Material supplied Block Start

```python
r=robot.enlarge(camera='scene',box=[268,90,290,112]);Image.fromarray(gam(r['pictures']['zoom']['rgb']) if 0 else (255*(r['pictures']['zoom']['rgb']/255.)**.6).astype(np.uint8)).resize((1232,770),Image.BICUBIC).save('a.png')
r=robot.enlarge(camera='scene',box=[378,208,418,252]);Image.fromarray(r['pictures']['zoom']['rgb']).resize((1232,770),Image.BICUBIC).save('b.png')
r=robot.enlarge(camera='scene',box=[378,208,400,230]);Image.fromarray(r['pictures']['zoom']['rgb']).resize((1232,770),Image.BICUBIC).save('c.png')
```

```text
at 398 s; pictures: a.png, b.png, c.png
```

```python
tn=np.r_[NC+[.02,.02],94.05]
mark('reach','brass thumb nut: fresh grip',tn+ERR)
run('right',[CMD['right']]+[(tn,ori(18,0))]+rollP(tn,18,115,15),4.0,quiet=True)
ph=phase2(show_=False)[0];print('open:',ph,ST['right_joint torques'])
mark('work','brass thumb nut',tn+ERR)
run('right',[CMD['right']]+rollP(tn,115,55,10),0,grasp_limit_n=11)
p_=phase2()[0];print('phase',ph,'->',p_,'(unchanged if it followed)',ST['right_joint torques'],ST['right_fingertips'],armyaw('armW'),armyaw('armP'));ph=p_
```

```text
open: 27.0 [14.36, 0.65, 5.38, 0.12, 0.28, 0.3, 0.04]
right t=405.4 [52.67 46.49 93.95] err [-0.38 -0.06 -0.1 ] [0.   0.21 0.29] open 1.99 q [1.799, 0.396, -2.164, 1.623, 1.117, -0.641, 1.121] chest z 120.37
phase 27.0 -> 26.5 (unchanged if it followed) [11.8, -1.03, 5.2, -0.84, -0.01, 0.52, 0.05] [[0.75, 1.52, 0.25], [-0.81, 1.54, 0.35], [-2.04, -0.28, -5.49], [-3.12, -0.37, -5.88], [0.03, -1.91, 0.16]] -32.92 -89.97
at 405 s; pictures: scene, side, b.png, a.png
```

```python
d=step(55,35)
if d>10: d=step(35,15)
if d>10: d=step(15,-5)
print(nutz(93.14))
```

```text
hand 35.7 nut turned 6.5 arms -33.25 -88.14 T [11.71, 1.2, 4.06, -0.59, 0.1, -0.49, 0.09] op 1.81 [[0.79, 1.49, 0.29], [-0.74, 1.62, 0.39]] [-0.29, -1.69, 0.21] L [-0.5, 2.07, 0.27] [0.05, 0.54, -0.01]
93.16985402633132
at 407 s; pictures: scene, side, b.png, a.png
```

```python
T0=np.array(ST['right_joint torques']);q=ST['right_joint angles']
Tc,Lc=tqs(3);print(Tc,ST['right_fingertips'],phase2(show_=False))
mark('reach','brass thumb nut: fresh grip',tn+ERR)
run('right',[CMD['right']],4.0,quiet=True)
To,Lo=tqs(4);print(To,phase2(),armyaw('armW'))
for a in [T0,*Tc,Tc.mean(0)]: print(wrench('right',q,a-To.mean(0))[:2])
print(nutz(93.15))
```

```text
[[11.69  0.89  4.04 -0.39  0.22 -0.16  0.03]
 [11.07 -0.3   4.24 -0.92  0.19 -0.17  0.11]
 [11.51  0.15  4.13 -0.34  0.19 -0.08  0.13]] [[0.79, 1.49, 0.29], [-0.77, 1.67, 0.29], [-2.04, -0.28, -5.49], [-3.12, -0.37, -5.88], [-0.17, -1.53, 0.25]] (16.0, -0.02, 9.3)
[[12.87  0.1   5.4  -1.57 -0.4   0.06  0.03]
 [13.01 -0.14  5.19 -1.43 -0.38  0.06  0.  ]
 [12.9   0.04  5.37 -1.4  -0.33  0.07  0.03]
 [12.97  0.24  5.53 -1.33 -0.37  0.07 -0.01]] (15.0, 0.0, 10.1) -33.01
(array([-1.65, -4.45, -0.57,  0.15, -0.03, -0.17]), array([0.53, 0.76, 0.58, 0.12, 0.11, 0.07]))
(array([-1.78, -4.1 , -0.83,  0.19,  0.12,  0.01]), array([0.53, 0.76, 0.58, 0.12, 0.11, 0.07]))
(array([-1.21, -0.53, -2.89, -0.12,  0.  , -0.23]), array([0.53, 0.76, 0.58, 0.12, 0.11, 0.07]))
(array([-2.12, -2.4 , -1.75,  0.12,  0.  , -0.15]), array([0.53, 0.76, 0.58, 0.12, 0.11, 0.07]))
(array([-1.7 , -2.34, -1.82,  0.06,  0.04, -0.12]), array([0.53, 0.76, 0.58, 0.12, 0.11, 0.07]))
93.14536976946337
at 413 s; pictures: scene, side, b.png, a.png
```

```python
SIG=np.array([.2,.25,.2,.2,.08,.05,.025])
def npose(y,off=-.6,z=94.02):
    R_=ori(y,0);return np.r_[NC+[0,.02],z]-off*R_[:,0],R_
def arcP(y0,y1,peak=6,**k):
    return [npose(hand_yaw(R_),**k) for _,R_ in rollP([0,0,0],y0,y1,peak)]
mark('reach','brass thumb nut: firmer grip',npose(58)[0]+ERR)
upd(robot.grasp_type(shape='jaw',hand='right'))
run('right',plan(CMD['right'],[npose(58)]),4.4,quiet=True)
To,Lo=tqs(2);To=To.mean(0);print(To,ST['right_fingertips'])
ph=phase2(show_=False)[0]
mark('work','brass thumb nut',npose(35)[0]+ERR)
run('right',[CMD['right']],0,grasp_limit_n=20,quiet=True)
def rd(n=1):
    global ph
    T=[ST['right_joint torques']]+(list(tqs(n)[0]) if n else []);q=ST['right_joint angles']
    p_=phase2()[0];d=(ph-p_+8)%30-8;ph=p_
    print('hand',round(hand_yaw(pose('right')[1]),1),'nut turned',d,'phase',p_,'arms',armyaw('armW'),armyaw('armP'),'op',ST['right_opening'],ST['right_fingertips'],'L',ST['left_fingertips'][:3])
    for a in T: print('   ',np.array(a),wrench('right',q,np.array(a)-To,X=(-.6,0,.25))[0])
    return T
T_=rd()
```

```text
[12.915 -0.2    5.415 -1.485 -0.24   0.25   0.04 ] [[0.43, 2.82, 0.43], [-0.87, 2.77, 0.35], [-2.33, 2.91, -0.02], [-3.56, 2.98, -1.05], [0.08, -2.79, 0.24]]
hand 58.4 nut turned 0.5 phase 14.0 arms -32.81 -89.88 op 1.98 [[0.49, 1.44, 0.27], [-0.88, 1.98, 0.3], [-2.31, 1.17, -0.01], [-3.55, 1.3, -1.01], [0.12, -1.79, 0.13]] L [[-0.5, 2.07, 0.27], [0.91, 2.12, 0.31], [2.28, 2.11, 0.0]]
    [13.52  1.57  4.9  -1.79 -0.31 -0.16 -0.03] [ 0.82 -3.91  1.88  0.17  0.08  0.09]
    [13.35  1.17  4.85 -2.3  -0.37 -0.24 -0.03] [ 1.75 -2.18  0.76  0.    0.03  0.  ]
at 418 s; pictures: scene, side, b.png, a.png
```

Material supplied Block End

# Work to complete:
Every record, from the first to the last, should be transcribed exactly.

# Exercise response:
```python
r=robot.enlarge(camera='scene',box=[268,90,290,112]);Image.fromarray(gam(r['pictures']['zoom']['rgb']) if 0 else (255*(r['pictures']['zoom']['rgb']/255.)**.6).astype(np.uint8)).resize((1232,770),Image.BICUBIC).save('a.png')
r=robot.enlarge(camera='scene',box=[378,208,418,252]);Image.fromarray(r['pictures']['zoom']['rgb']).resize((1232,770),Image.BICUBIC).save('b.png')
r=robot.enlarge(camera='scene',box=[378,208,400,230]);Image.fromarray(r['pictures']['zoom']['rgb']).resize((1232,770),Image.BICUBIC).save('c.png')
```

```text
at 398 s; pictures: a.png, b.png, c.png
```

```python
tn=np.r_[NC+[.02,.02],94.05]
mark('reach','brass thumb nut: fresh grip',tn+ERR)
run('right',[CMD['right']]+[(tn,ori(18,0))]+rollP(tn,18,115,15),4.0,quiet=True)
ph=phase2(show_=False)[0];print('open:',ph,ST['right_joint torques'])
mark('work','brass thumb nut',tn+ERR)
run('right',[CMD['right']]+rollP(tn,115,55,10),0,grasp_limit_n=11)
p_=phase2()[0];print('phase',ph,'->',p_,'(unchanged if it followed)',ST['right_joint torques'],ST['right_fingertips'],armyaw('armW'),armyaw('armP'));ph=p_
```

```text
open: 27.0 [14.36, 0.65, 5.38, 0.12, 0.28, 0.3, 0.04]
right t=405.4 [52.67 46.49 93.95] err [-0.38 -0.06 -0.1 ] [0.   0.21 0.29] open 1.99 q [1.799, 0.396, -2.164, 1.623, 1.117, -0.641, 1.121] chest z 120.37
phase 27.0 -> 26.5 (unchanged if it followed) [11.8, -1.03, 5.2, -0.84, -0.01, 0.52, 0.05] [[0.75, 1.52, 0.25], [-0.81, 1.54, 0.35], [-2.04, -0.28, -5.49], [-3.12, -0.37, -5.88], [0.03, -1.91, 0.16]] -32.92 -89.97
at 405 s; pictures: scene, side, b.png, a.png
```

```python
d=step(55,35)
if d>10: d=step(35,15)
if d>10: d=step(15,-5)
print(nutz(93.14))
```

```text
hand 35.7 nut turned 6.5 arms -33.25 -88.14 T [11.71, 1.2, 4.06, -0.59, 0.1, -0.49, 0.09] op 1.81 [[0.79, 1.49, 0.29], [-0.74, 1.62, 0.39]] [-0.29, -1.69, 0.21] L [-0.5, 2.07, 0.27] [0.05, 0.54, -0.01]
93.16985402633132
at 407 s; pictures: scene, side, b.png, a.png
```

```python
T0=np.array(ST['right_joint torques']);q=ST['right_joint angles']
Tc,Lc=tqs(3);print(Tc,ST['right_fingertips'],phase2(show_=False))
mark('reach','brass thumb nut: fresh grip',tn+ERR)
run('right',[CMD['right']],4.0,quiet=True)
To,Lo=tqs(4);print(To,phase2(),armyaw('armW'))
for a in [T0,*Tc,Tc.mean(0)]: print(wrench('right',q,a-To.mean(0))[:2])
print(nutz(93.15))
```

```text
[[11.69  0.89  4.04 -0.39  0.22 -0.16  0.03]
 [11.07 -0.3   4.24 -0.92  0.19 -0.17  0.11]
 [11.51  0.15  4.13 -0.34  0.19 -0.08  0.13]] [[0.79, 1.49, 0.29], [-0.77, 1.67, 0.29], [-2.04, -0.28, -5.49], [-3.12, -0.37, -5.88], [-0.17, -1.53, 0.25]] (16.0, -0.02, 9.3)
[[12.87  0.1   5.4  -1.57 -0.4   0.06  0.03]
 [13.01 -0.14  5.19 -1.43 -0.38  0.06  0.  ]
 [12.9   0.04  5.37 -1.4  -0.33  0.07  0.03]
 [12.97  0.24  5.53 -1.33 -0.37  0.07 -0.01]] (15.0, 0.0, 10.1) -33.01
(array([-1.65, -4.45, -0.57,  0.15, -0.03, -0.17]), array([0.53, 0.76, 0.58, 0.12, 0.11, 0.07]))
(array([-1.78, -4.1 , -0.83,  0.19,  0.12,  0.01]), array([0.53, 0.76, 0.58, 0.12, 0.11, 0.07]))
(array([-1.21, -0.53, -2.89, -0.12,  0.  , -0.23]), array([0.53, 0.76, 0.58, 0.12, 0.11, 0.07]))
(array([-2.12, -2.4 , -1.75,  0.12,  0.  , -0.15]), array([0.53, 0.76, 0.58, 0.12, 0.11, 0.07]))
(array([-1.7 , -2.34, -1.82,  0.06,  0.04, -0.12]), array([0.53, 0.76, 0.58, 0.12, 0.11, 0.07]))
93.14536976946337
at 413 s; pictures: scene, side, b.png, a.png
```

```python
SIG=np.array([.2,.25,.2,.2,.08,.05,.025])
def npose(y,off=-.6,z=94.02):
    R_=ori(y,0);return np.r_[NC+[0,.02],z]-off*R_[:,0],R_
def arcP(y0,y1,peak=6,**k):
    return [npose(hand_yaw(R_),**k) for _,R_ in rollP([0,0,0],y0,y1,peak)]
mark('reach','brass thumb nut: firmer grip',npose(58)[0]+ERR)
upd(robot.grasp_type(shape='jaw',hand='right'))
run('right',plan(CMD['right'],[npose(58)]),4.4,quiet=True)
To,Lo=tqs(2);To=To.mean(0);print(To,ST['right_fingertips'])
ph=phase2(show_=False)[0]
mark('work','brass thumb nut',npose(35)[0]+ERR)
run('right',[CMD['right']],0,grasp_limit_n=20,quiet=True)
def rd(n=1):
    global ph
    T=[ST['right_joint torques']]+(list(tqs(n)[0]) if n else []);q=ST['right_joint angles']
    p_=phase2()[0];d=(ph-p_+8)%30-8;ph=p_
    print('hand',round(hand_yaw(pose('right')[1]),1),'nut turned',d,'phase',p_,'arms',armyaw('armW'),armyaw('armP'),'op',ST['right_opening'],ST['right_fingertips'],'L',ST['left_fingertips'][:3])
    for a in T: print('   ',np.array(a),wrench('right',q,np.array(a)-To,X=(-.6,0,.25))[0])
    return T
T_=rd()
```

```text
[12.915 -0.2    5.415 -1.485 -0.24   0.25   0.04 ] [[0.43, 2.82, 0.43], [-0.87, 2.77, 0.35], [-2.33, 2.91, -0.02], [-3.56, 2.98, -1.05], [0.08, -2.79, 0.24]]
hand 58.4 nut turned 0.5 phase 14.0 arms -32.81 -89.88 op 1.98 [[0.49, 1.44, 0.27], [-0.88, 1.98, 0.3], [-2.31, 1.17, -0.01], [-3.55, 1.3, -1.01], [0.12, -1.79, 0.13]] L [[-0.5, 2.07, 0.27], [0.91, 2.12, 0.31], [2.28, 2.11, 0.0]]
    [13.52  1.57  4.9  -1.79 -0.31 -0.16 -0.03] [ 0.82 -3.91  1.88  0.17  0.08  0.09]
    [13.35  1.17  4.85 -2.3  -0.37 -0.24 -0.03] [ 1.75 -2.18  0.76  0.    0.03  0.  ]
at 418 s; pictures: scene, side, b.png, a.png
```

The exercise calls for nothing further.